Возможно. Но это же не означало, что он не может сделать лучше, превратить во что-то такое, от чего она никогда не сможет отказаться. Он заставил себя улыбнуться ей так же, как улыбалась она – сияя и поддразнивая.
– Просто подожди и увидишь, как хорошо все получится, soleil.
Он отведет ее во все безумно романтичные места, где они должны были побывать, когда были подростками, ускользающими туда тайком, чтобы целоваться и обниматься, трепеща уже только от того, что могут держаться за руки. Он покажет ей неожиданные волшебные моменты зимы. Первые знаки парижской весны. У него еще есть десять недель.
Десять недель, чтобы она полюбила свой собственный, персональный ад и того мужчину, который хочет заманить ее туда просто потому, что непреклонно должен править им.
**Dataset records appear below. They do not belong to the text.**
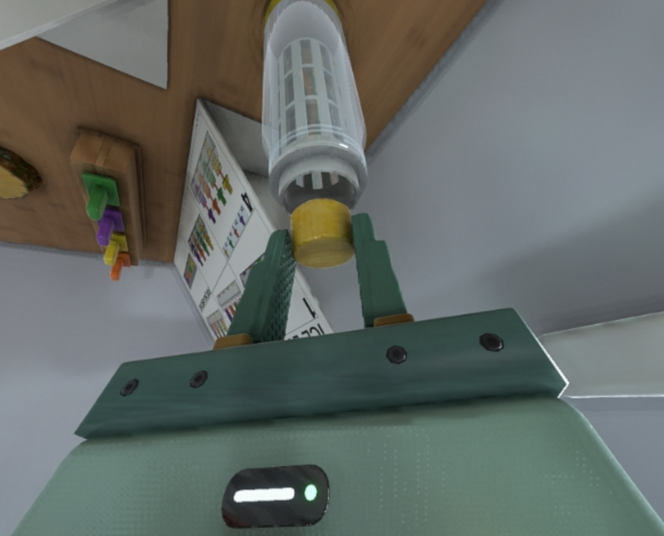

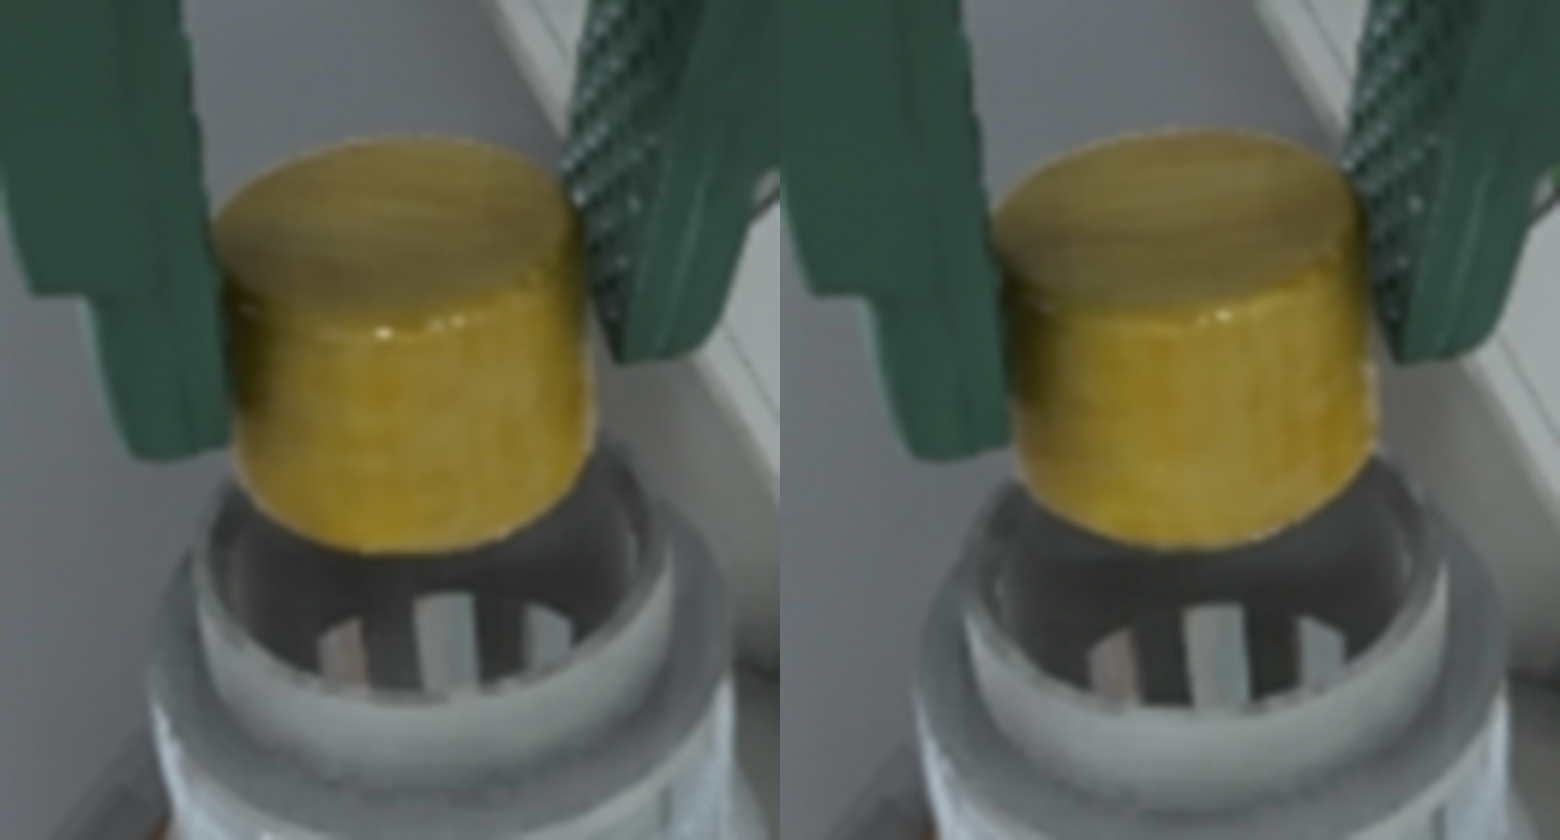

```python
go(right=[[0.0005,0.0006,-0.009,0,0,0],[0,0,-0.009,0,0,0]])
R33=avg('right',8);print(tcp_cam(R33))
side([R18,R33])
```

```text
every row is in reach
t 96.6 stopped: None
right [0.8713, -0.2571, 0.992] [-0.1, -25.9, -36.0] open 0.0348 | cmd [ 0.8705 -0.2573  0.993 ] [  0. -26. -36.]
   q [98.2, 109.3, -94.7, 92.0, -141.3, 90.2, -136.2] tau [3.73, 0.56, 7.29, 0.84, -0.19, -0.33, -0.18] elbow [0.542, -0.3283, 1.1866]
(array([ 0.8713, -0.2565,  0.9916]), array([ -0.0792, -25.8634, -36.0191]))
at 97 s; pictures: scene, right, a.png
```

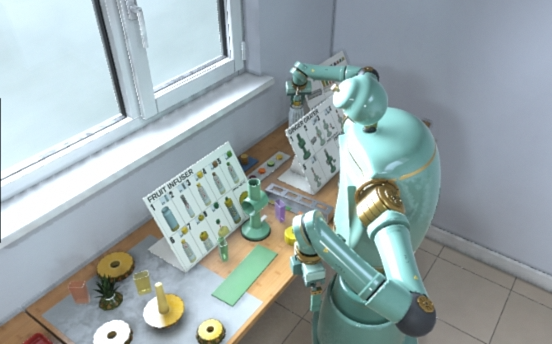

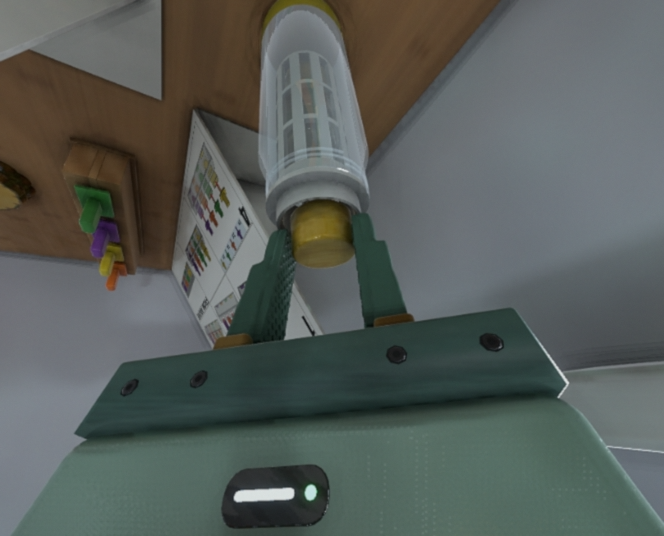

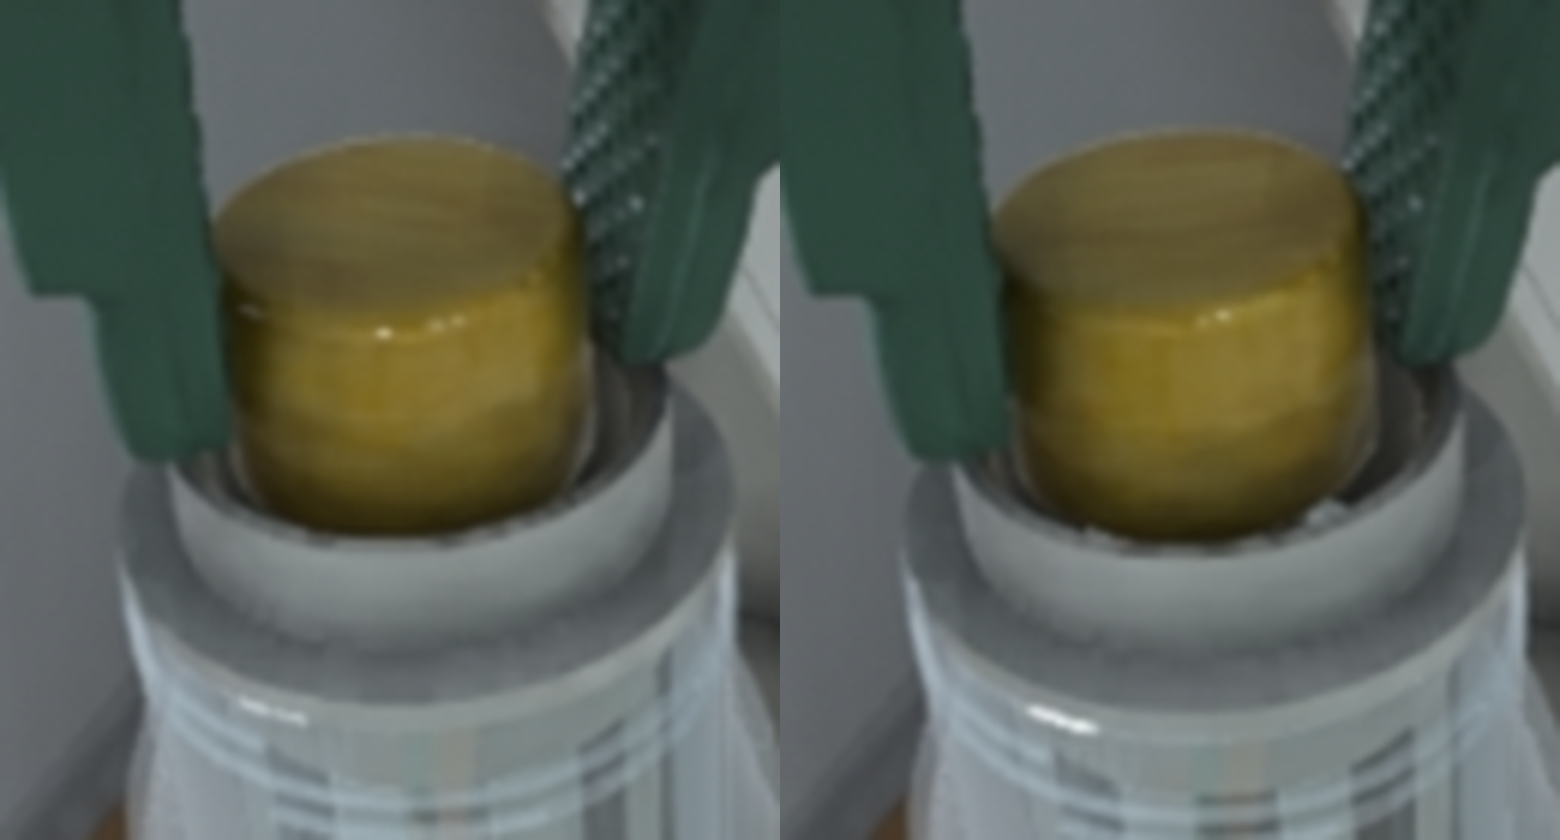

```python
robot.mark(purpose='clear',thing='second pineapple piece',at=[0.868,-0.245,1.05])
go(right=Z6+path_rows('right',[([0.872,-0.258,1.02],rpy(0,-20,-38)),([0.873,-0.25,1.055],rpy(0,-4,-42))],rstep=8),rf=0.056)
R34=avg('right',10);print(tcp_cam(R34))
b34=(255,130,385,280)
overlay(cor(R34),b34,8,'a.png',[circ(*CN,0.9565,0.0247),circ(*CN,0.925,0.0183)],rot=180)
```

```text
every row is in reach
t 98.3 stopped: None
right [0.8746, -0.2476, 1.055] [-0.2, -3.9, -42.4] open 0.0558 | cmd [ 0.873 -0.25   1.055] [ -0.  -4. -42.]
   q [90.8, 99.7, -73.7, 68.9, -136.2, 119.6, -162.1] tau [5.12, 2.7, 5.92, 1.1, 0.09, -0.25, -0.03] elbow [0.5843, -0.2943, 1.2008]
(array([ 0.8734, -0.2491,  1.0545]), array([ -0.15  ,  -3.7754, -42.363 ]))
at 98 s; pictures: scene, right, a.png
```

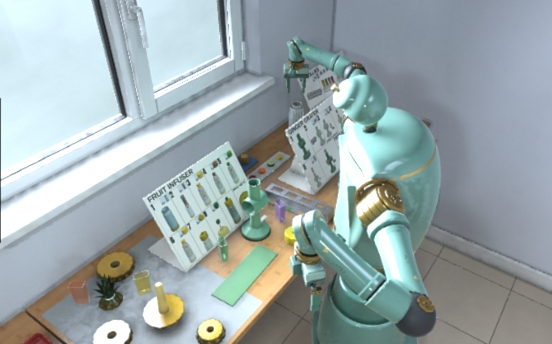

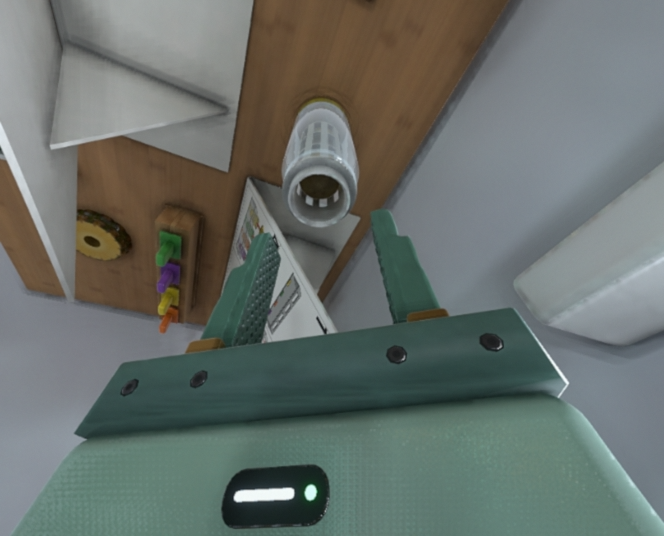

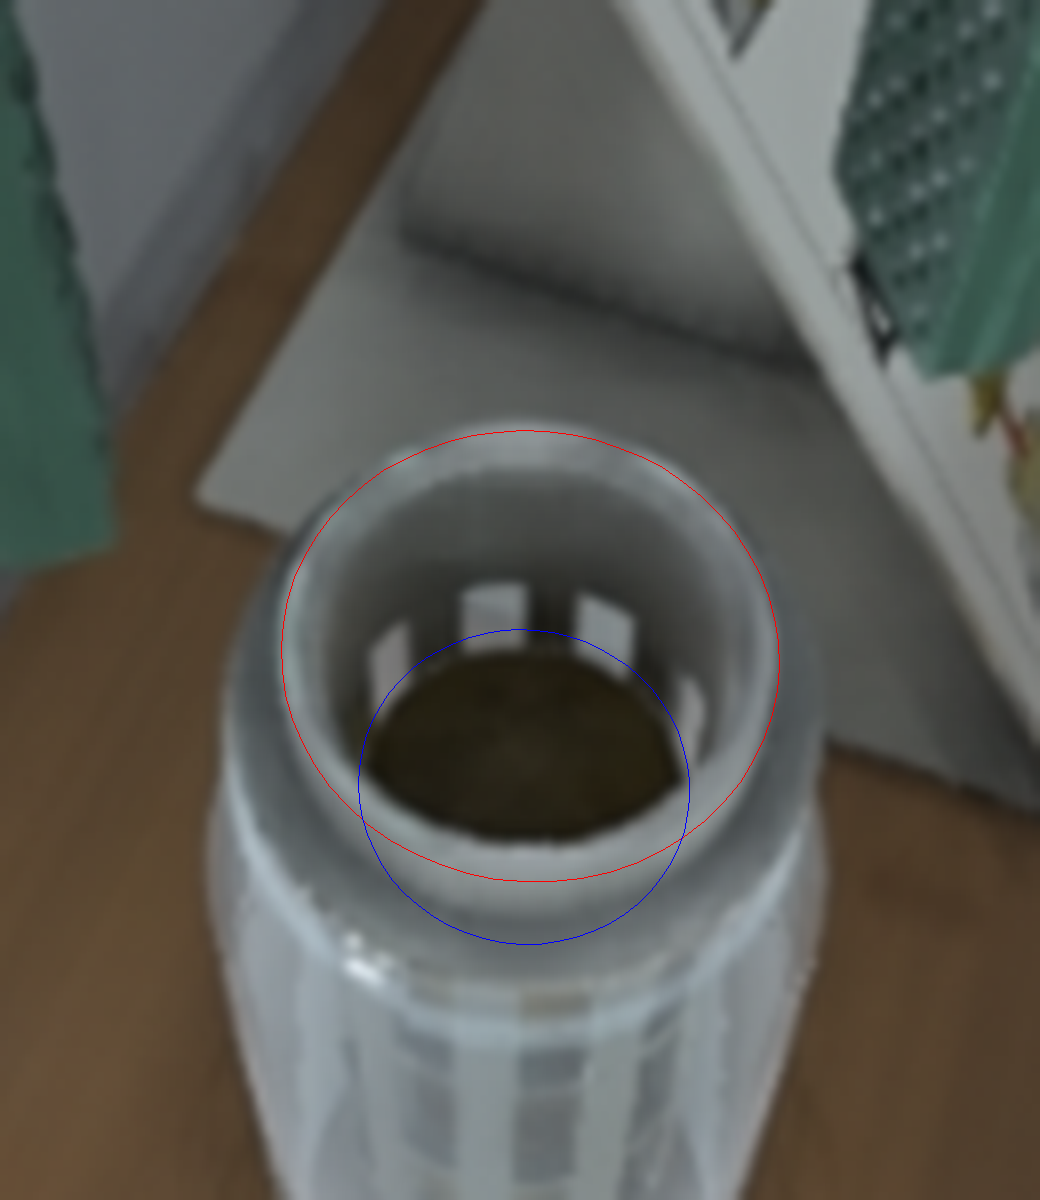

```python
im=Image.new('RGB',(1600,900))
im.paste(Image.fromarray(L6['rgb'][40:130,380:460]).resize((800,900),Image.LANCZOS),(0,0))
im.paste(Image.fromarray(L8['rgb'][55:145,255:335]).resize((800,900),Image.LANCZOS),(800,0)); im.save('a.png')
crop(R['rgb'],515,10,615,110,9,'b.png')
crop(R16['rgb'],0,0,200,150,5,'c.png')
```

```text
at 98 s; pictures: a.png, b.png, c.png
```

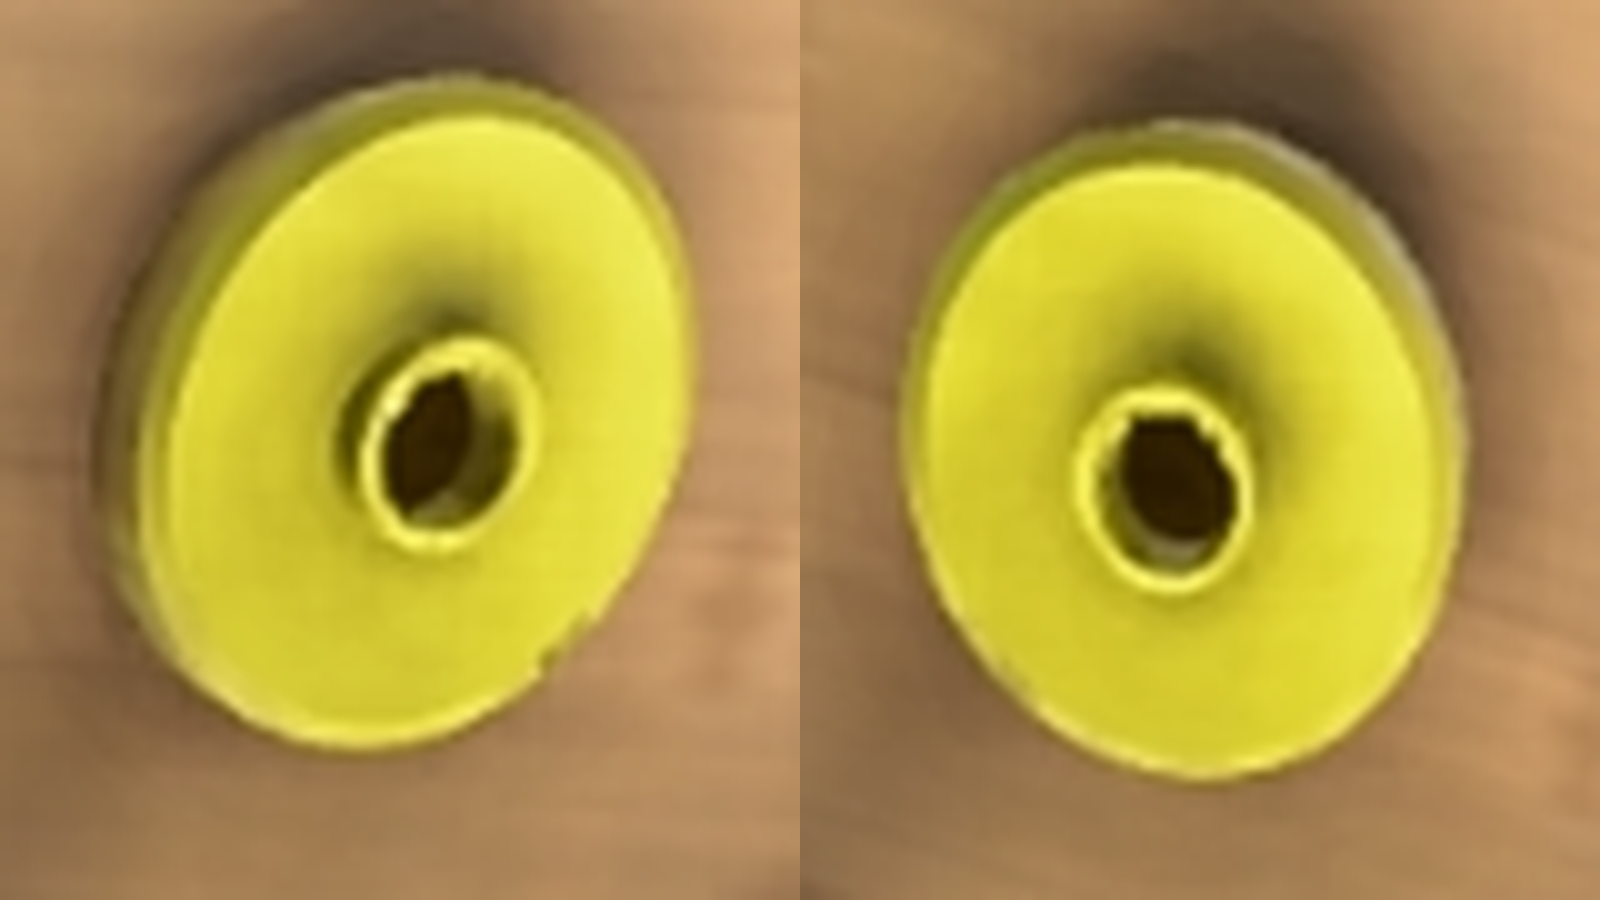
Люк ощущал удовлетворение, когда на следующее утро провожал Саммер обратно в отель. Она обессилела от наслаждений, губы ее припухли и болели, глаза она едва могла держать открытыми, и все ее тело было наполнено памятью о Люке. А ему нравилось вспоминать, как Саммер трепетала и обнимала его, и он не мог понять, как вообще он может не быть внутри ее.